Конечно, своя, какие могут быть варианты?
Ожидая Ворошнину, никем не замечаемая, незаметная Лидия Альбертовна медленно перемещалась по залу.
В одной из групп кучкующихся иностранцев она заметила странно знакомого блондина в стильном помятом костюме, долго не могла понять, откуда он ей знаком, пыталась вспомнить, но тщетно. Отводила глаза, чтобы ничто не мешало памяти трудиться, концентрировалась, но знание не шло, не настигало.
Для разнообразия она подошла к столу, взяла ломтик сыра с плесенью, стала задумчиво жевать, ушла в процесс осязания вкусовых полутонов, потом взглянула на энергично жестикулирующую Марину, – стало неуютно, грустно, одиноко.
Решила отойти в сторону, пойти в гостиницу, да испугалась, что не сможет найти дорогу, нужно как-то решить эту "проблемку" (так любил говаривать Мурад Маратович, причмокивая губами и щурясь). Интересно,
Марина должна будет уйти вместе с ней? Или у неё здесь ещё дела?

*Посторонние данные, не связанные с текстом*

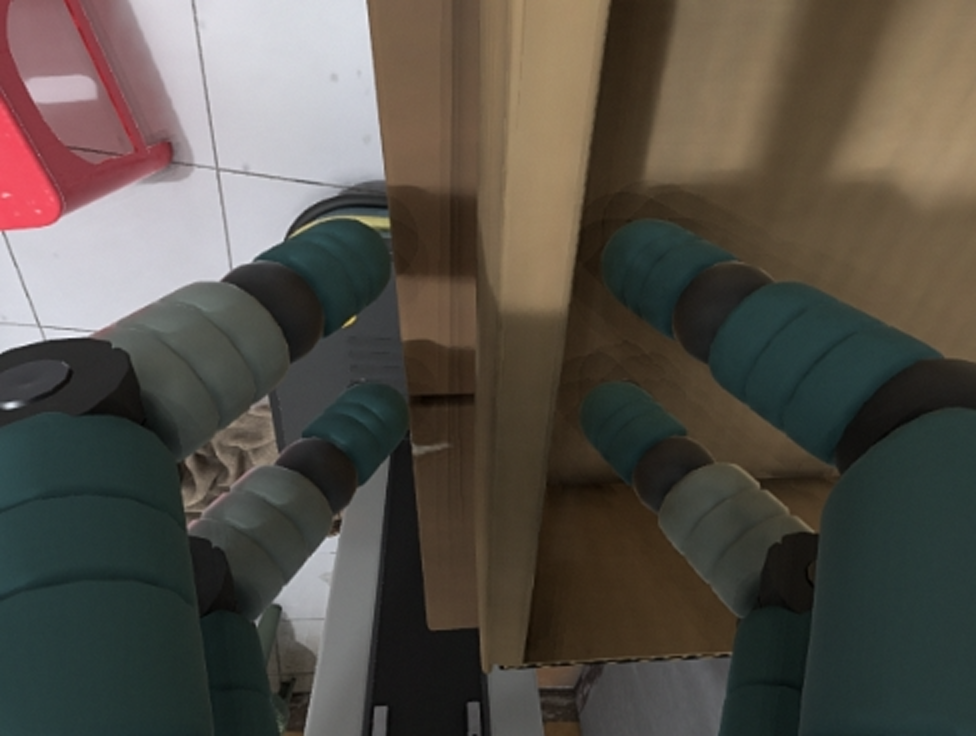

Какие-то, помимо неё, клиенты?
В окно бился чёрный дождь. Совсем стемнело, город, подсвеченный тысячами огней, засиял, как на открытке, такой близкий (руку протяни), но и далёкий, чужой. Шампанское постепенно выдыхалось, отпускало, уже не согревая, напротив, теперь Лидии Альбертовне казалось, что от него веет холодом и безнадёгой.
Внезапно кто-то осторожно тронул её за локоток. Память услужливо отрапортовала аналогичными ситуациями из недавнего прошлого.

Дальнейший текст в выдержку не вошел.